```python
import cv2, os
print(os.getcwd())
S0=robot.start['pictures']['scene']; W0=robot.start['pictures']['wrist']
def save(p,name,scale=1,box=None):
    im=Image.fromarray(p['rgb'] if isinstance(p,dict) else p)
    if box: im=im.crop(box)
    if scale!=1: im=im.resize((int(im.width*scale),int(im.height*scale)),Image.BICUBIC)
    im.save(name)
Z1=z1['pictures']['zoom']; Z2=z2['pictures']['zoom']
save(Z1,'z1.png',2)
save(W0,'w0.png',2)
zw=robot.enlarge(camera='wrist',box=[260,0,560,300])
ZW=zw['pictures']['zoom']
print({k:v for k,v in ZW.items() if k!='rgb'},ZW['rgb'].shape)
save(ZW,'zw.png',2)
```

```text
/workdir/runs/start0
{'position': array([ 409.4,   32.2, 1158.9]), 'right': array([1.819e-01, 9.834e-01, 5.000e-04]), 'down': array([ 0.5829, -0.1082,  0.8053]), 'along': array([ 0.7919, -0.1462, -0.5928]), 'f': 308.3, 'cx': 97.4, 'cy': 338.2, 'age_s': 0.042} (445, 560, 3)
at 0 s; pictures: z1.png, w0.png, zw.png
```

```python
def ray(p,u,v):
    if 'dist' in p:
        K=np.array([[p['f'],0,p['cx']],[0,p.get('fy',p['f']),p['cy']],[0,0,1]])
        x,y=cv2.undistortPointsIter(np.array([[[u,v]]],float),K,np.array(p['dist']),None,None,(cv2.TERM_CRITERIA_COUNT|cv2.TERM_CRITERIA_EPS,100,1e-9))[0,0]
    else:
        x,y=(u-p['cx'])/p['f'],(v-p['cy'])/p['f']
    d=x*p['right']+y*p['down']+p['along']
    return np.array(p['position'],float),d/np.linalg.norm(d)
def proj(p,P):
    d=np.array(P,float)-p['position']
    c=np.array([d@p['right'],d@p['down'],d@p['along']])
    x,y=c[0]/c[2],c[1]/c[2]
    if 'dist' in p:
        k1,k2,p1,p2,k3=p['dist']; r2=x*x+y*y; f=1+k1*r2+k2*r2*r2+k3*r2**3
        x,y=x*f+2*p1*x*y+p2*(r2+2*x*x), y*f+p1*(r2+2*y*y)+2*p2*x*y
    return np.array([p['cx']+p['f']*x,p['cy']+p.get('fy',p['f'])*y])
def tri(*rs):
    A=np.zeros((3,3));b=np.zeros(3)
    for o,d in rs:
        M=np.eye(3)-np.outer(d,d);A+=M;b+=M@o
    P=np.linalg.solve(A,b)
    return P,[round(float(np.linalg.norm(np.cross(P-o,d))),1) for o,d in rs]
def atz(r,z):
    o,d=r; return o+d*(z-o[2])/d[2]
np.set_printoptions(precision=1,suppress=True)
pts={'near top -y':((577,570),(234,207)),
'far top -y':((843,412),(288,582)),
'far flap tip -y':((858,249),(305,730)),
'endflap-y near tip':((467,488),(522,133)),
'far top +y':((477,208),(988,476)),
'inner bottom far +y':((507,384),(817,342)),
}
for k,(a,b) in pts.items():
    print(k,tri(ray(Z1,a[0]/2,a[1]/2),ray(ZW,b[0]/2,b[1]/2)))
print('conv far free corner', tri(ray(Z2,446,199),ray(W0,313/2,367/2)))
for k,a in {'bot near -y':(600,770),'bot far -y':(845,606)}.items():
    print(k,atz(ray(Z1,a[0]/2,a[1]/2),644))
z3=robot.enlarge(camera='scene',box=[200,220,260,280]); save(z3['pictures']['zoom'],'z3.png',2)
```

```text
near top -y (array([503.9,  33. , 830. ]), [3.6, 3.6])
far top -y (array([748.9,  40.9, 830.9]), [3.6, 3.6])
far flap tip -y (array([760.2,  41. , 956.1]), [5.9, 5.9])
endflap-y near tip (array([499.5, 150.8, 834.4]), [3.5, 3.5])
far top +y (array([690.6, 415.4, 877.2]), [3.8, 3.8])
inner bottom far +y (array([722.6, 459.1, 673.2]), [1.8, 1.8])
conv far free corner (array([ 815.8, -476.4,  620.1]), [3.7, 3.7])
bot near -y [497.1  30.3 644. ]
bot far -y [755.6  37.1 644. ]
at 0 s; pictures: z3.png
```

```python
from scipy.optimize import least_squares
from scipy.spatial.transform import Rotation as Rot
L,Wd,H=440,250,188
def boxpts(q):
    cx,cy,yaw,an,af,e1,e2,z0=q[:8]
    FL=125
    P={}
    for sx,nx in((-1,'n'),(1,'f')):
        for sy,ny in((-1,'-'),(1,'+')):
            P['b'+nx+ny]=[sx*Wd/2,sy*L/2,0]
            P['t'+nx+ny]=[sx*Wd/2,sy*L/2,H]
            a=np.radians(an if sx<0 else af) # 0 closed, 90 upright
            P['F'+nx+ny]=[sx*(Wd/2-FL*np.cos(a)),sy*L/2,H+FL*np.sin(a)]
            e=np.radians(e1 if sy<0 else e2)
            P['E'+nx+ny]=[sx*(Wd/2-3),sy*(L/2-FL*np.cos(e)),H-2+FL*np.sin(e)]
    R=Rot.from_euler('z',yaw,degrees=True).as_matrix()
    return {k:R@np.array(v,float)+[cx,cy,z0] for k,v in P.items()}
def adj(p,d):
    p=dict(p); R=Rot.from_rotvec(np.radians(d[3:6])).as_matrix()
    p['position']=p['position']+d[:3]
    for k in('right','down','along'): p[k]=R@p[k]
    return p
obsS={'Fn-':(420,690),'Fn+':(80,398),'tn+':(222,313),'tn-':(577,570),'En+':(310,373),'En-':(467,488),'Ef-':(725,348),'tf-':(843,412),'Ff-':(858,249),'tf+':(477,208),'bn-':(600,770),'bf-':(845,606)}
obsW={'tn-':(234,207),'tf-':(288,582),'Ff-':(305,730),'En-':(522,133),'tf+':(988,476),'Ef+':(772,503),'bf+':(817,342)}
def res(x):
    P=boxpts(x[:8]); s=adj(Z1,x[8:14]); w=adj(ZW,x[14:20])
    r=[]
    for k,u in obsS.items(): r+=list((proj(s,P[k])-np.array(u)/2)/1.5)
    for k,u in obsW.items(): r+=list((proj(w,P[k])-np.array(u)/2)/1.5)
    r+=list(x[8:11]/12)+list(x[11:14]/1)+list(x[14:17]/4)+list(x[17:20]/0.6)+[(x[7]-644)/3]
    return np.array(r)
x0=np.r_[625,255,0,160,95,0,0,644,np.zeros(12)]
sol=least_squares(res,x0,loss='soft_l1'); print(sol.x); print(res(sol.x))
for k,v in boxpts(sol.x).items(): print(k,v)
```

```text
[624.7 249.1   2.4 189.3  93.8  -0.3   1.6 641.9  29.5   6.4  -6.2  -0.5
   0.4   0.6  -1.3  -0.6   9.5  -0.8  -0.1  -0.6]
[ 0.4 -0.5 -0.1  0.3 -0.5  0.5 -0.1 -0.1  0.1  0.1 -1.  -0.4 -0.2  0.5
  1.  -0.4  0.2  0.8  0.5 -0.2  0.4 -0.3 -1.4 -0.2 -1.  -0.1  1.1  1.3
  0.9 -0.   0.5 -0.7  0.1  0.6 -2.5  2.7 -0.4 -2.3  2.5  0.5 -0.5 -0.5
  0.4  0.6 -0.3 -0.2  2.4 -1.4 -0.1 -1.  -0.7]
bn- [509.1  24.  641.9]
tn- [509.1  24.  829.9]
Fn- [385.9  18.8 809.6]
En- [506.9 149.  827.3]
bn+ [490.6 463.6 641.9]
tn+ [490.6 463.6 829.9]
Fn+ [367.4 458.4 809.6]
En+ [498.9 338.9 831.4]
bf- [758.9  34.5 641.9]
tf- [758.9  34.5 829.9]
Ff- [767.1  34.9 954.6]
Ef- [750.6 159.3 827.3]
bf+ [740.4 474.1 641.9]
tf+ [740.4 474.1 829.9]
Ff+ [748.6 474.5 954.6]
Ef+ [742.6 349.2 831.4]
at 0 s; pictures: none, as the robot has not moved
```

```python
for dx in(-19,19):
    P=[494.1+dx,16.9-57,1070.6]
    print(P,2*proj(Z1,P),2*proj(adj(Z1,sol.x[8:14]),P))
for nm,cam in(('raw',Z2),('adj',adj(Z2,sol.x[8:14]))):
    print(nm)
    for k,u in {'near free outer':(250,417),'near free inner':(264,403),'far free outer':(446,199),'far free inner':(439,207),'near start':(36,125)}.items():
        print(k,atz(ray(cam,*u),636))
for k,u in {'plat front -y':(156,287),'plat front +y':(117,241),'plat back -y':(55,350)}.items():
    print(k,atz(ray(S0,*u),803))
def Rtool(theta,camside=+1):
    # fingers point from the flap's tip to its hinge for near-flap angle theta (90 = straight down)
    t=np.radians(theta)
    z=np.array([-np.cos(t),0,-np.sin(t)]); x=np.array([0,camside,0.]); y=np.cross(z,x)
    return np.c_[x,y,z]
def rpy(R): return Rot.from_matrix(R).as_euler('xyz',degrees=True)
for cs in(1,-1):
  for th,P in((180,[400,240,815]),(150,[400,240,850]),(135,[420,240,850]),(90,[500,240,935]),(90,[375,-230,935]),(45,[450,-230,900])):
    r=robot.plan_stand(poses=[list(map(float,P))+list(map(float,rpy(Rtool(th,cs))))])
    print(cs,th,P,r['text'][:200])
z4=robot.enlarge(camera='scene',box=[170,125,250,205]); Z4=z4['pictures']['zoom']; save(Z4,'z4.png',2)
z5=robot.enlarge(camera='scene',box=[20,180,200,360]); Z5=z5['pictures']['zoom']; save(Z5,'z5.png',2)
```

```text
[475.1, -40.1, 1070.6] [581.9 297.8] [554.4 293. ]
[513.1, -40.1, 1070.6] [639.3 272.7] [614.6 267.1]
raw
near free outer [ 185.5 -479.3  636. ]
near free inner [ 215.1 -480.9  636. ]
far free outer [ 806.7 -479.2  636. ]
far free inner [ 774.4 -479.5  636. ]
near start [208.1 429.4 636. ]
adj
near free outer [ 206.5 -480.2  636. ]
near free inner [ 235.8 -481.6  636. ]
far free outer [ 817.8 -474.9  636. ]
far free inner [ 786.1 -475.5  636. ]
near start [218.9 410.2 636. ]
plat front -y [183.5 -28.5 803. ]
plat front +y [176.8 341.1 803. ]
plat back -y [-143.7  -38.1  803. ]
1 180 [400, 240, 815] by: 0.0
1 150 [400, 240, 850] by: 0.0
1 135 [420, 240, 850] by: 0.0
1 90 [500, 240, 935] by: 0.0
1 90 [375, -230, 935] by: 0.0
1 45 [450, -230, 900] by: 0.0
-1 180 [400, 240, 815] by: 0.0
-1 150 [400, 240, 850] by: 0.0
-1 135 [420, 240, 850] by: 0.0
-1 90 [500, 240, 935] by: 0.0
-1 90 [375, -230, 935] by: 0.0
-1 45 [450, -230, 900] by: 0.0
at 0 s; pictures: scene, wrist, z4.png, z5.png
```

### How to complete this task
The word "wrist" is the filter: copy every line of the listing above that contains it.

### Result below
S0=robot.start['pictures']['scene']; W0=robot.start['pictures']['wrist']
zw=robot.enlarge(camera='wrist',box=[260,0,560,300])
at 0 s; pictures: scene, wrist, z4.png, z5.png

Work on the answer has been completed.